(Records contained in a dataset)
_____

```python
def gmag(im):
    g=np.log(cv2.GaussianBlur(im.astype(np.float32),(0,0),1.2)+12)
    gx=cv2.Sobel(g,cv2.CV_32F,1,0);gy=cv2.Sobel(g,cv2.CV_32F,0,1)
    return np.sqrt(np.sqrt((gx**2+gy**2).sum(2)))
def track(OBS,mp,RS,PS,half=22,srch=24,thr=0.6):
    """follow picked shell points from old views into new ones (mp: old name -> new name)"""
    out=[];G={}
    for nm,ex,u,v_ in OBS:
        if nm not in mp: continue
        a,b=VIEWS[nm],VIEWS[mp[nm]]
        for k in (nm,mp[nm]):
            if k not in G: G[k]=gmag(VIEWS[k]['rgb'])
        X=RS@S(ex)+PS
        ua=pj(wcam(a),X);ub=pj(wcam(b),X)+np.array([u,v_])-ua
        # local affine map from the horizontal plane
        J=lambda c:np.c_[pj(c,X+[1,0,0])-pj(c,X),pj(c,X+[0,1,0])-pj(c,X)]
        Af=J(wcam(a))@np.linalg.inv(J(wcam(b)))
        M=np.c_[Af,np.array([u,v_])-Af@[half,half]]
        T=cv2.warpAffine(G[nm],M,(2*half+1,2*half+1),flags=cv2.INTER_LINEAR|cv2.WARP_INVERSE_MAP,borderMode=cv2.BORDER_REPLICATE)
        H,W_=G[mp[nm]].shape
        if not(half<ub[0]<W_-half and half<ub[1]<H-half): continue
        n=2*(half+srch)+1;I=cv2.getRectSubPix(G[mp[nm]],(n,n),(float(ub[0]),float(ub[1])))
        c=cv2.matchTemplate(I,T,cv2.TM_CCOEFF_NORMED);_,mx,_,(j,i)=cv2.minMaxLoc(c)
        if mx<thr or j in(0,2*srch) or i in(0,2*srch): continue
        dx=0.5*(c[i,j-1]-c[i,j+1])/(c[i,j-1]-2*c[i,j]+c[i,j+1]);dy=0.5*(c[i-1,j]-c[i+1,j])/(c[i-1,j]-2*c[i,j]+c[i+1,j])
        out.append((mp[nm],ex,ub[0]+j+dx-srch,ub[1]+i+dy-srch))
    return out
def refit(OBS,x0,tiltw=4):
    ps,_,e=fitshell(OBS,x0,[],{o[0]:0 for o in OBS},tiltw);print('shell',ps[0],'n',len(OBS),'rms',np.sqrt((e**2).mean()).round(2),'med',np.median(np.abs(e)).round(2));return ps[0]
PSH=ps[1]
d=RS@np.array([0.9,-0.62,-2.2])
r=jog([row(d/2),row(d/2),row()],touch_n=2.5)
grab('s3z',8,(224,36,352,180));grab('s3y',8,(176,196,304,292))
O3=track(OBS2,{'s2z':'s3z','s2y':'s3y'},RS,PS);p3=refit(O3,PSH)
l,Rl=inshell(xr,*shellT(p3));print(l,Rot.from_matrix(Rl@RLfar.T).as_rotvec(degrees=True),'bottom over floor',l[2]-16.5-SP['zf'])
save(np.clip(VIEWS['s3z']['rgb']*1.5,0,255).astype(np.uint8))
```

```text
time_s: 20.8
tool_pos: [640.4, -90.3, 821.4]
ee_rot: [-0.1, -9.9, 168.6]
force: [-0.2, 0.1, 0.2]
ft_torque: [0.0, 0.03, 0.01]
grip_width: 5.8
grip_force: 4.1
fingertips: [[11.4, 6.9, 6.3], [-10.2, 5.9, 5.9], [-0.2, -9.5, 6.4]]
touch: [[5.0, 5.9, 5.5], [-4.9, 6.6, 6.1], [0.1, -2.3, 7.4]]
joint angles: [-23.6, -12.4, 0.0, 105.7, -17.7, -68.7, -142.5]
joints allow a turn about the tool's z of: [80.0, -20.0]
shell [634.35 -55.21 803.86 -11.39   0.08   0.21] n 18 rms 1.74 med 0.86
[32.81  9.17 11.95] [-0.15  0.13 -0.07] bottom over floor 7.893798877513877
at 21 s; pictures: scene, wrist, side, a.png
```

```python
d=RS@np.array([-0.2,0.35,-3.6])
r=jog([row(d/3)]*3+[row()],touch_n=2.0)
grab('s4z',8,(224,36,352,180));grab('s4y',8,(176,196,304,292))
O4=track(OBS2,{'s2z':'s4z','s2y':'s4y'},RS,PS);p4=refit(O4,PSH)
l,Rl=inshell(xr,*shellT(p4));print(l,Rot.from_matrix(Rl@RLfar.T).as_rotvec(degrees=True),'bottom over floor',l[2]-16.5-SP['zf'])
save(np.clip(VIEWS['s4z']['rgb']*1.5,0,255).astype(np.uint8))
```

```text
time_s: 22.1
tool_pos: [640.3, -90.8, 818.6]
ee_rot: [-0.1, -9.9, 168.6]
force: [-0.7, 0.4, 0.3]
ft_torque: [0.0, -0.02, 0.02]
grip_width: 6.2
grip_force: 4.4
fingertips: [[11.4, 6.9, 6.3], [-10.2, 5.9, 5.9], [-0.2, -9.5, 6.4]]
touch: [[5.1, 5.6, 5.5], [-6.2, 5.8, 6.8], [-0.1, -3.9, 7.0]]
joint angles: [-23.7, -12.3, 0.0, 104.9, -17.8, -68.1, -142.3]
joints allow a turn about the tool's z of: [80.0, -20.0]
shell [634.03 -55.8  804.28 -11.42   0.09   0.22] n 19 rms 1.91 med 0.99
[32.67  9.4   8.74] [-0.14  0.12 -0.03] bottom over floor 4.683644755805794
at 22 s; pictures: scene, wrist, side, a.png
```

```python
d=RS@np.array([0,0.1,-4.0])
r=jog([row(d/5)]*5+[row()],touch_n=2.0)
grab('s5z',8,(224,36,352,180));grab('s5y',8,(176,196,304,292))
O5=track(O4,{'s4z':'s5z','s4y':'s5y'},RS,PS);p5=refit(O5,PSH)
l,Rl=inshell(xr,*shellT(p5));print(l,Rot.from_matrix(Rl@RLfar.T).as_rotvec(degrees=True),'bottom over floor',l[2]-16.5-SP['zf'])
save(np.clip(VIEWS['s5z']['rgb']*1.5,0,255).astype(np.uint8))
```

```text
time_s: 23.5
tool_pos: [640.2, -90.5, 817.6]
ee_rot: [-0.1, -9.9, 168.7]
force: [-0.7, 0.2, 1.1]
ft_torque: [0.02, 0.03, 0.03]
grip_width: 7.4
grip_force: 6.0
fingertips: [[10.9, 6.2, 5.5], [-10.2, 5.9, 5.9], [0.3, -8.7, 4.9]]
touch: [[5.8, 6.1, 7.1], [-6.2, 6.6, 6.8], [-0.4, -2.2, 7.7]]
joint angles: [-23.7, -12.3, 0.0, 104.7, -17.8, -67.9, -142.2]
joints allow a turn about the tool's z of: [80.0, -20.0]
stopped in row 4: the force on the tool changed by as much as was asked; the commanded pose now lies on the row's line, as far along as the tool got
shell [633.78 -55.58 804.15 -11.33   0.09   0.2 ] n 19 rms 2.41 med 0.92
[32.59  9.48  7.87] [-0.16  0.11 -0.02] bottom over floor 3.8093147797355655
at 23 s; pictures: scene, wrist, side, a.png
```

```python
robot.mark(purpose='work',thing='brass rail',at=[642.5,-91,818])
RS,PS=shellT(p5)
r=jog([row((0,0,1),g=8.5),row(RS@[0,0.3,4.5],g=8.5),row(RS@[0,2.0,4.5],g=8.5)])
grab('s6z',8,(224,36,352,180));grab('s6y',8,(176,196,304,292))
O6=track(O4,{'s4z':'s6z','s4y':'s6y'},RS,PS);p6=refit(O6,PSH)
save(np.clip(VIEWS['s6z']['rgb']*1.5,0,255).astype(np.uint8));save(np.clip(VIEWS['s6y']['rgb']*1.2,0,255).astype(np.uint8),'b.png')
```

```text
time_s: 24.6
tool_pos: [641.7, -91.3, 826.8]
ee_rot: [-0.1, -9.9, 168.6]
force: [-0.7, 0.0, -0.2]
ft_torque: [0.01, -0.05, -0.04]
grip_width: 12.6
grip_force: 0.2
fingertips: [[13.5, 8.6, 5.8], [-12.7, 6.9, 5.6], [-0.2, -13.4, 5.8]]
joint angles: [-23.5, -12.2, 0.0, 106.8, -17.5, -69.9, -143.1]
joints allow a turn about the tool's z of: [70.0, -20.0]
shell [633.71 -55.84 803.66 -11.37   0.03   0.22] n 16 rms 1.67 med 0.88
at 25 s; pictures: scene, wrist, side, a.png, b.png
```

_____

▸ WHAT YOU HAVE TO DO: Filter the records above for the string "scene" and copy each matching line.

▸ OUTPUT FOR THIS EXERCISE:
at 21 s; pictures: scene, wrist, side, a.png
at 22 s; pictures: scene, wrist, side, a.png
at 23 s; pictures: scene, wrist, side, a.png
at 25 s; pictures: scene, wrist, side, a.png, b.png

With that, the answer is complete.